How to Use a Vision Board to Create Results

Now that you have your fancy vision board complete, it’s time to start creating results. In my last article, how to create a vision board, I took you through the steps to masterfully putting one together.

So in an effort to see results, action is needed on your part. The thing to keep in mind is that just creating a vision board won’t automatically manifest what you have taped up there, you have to give it daily attention. I listed a few helpful tips to get the results you are looking for.

Put your vision board in a place where you can easily see it. I put my vision board right above my desk. Every morning when I get up and check my emails, the first thing I see starring back at me is my vision board. Putting your vision board in the eye’s view keeps it constant in your mind. Everyone knows the saying, out of sight, out of mind.

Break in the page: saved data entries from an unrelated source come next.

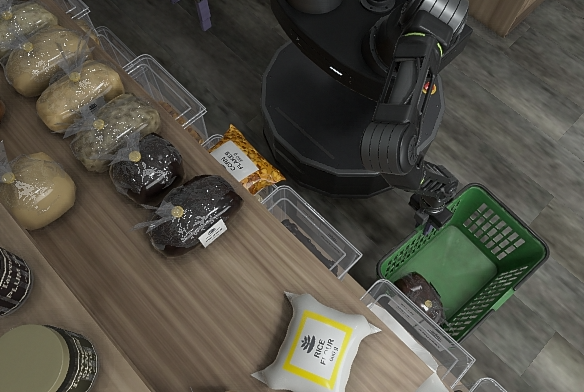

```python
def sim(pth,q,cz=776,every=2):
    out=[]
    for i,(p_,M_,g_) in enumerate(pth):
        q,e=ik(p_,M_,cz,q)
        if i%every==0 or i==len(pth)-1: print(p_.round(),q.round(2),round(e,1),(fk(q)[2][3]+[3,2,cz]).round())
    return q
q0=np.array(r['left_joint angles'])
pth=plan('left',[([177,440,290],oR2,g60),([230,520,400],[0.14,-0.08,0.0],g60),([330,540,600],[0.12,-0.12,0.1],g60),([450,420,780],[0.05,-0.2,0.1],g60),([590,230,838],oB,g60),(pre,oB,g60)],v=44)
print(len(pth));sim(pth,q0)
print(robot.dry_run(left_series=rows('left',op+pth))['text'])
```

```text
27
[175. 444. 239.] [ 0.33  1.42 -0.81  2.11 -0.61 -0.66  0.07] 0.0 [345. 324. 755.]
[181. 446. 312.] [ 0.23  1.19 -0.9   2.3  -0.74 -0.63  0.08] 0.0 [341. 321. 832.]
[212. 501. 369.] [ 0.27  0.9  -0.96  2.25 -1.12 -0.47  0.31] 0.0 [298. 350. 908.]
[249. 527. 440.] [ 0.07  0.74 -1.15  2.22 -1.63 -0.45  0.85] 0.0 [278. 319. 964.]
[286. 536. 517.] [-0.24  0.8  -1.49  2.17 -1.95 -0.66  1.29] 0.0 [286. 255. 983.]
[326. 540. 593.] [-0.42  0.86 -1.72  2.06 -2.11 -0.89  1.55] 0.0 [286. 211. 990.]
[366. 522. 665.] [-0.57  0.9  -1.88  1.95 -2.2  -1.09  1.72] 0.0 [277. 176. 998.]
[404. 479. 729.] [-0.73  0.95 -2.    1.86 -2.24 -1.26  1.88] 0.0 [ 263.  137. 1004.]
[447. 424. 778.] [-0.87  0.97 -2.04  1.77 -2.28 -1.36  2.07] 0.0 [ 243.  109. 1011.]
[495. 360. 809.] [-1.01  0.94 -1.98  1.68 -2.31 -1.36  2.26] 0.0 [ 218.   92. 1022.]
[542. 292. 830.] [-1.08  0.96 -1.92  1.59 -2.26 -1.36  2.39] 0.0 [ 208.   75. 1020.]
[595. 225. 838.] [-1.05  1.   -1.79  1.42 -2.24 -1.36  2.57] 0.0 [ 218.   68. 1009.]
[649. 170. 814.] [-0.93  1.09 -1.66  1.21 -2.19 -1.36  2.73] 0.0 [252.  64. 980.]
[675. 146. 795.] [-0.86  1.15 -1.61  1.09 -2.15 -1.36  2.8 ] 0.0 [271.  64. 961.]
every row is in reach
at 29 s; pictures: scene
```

Start by visualizing what you want. This is the step a lot of people tend to over look. Manifesting your goals require effort on your part. I talk about “How to visualize what you want” in another article. The main thing to remember is that to create what you want you have to see it, feel it, hear it, even taste it. What I’m trying to say is, you have to act as if it is already yours.

True story: I had a vision of owning a Mazda CX-7. At the time, I actually didn’t know what color I wanted. So I headed up to my local Mazda dealership and grabbed a catalogue. There, I saw a beautiful deep red CX-7. I quickly cut the picture out and placed it on my vision board.

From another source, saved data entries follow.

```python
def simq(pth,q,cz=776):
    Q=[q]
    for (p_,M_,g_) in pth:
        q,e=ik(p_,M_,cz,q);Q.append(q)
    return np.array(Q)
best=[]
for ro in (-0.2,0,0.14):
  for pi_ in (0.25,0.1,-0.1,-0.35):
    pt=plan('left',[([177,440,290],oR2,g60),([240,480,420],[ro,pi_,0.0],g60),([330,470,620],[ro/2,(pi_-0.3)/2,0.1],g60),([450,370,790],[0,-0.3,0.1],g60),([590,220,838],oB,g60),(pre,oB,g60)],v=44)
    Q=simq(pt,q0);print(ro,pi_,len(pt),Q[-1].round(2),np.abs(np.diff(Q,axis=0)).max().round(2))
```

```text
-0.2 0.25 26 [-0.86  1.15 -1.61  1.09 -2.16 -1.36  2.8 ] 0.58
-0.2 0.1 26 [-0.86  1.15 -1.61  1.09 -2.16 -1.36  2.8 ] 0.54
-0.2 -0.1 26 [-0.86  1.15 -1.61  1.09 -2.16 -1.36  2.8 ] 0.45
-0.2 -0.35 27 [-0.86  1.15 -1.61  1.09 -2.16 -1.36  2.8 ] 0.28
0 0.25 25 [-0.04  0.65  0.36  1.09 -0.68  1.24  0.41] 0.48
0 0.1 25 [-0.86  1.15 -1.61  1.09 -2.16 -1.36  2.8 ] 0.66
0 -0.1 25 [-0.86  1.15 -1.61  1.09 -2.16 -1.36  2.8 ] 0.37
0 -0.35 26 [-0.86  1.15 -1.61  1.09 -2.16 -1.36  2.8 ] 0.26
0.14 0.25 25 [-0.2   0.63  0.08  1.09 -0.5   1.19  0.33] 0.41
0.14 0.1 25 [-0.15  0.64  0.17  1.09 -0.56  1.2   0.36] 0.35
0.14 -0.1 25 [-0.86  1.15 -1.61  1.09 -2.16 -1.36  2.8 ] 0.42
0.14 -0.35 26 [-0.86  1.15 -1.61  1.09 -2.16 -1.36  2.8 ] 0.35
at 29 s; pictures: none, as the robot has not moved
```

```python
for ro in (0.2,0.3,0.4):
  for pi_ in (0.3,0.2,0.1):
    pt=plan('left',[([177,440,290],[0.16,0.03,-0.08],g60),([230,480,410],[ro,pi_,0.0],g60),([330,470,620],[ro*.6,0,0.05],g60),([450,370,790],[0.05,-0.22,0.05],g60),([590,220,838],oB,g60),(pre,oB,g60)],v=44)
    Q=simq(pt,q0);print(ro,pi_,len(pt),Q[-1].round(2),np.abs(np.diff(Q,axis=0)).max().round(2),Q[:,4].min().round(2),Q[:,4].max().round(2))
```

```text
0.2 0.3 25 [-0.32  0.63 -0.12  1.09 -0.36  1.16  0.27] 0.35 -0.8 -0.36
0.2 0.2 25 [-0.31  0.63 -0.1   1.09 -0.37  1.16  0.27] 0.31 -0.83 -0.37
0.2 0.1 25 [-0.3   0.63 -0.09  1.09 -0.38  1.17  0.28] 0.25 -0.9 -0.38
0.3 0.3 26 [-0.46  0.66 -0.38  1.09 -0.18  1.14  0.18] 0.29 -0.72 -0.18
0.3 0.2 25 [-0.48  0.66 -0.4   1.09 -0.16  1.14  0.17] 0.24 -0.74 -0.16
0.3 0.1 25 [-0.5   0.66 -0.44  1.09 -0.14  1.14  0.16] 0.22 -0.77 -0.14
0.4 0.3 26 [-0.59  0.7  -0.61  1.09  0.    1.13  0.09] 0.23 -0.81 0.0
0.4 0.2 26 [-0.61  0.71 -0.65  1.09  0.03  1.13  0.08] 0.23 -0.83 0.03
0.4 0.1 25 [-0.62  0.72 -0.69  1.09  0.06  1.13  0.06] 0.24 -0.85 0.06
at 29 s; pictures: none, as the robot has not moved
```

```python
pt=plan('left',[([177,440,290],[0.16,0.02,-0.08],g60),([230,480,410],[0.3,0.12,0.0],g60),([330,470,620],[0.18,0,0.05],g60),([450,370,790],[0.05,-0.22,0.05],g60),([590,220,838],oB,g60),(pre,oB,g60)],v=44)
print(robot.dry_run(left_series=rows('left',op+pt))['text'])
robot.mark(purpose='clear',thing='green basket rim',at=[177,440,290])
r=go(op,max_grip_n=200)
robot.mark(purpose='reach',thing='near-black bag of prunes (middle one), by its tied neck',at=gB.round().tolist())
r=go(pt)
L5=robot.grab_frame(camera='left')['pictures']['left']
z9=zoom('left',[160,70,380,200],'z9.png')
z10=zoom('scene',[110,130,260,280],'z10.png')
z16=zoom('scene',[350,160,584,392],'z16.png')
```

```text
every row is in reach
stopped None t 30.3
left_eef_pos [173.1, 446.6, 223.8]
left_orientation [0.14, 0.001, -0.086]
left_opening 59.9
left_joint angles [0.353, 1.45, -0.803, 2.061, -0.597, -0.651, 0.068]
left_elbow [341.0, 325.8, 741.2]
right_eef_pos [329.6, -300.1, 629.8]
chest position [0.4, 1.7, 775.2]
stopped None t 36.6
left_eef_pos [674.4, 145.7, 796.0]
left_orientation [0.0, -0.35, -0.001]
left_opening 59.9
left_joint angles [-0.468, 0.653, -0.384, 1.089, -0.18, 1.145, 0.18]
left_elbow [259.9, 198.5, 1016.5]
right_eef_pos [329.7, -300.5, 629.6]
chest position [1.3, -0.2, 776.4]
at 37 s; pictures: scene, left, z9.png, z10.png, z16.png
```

The following few weeks I would envision myself driving around in my new truck, feeling the joy it brought me. Seeing everyone admiring my shinny, new red truck.

Two months later I happened to be driving by a Honda dealership where my friend was a sales rep., and in the used section of their lot sat that exact deep red Mazda CX-7. I knew in that moment that was my truck. I pulled into the lot and found out that someone had just traded it in that morning. I quickly took my new truck on a test drive. The next day I was happily driving it home.

Don’t give up. All of my goals for my vision board didn’t happen that quickly, but that didn’t stop me from continuing to visualize what I wanted every morning. Consistency is the key. I like to use the example of building a snowball. If you take a fist full of snow and roll it the snow, it will gradually get bigger and bigger. The end results, that small, fist size snowball is now ten times its size. Every roll of that snowball increased it’s size. The more you roll it, the bigger it gets and so on. The key here is consistency. You could have stopped at any point, but if you had, you would not have had the boulder size snowball.

With your goals, every day that you focus on them, meditate on them, visualize them, is just like rolling that snowball one more time. Small efforts every day create huge results.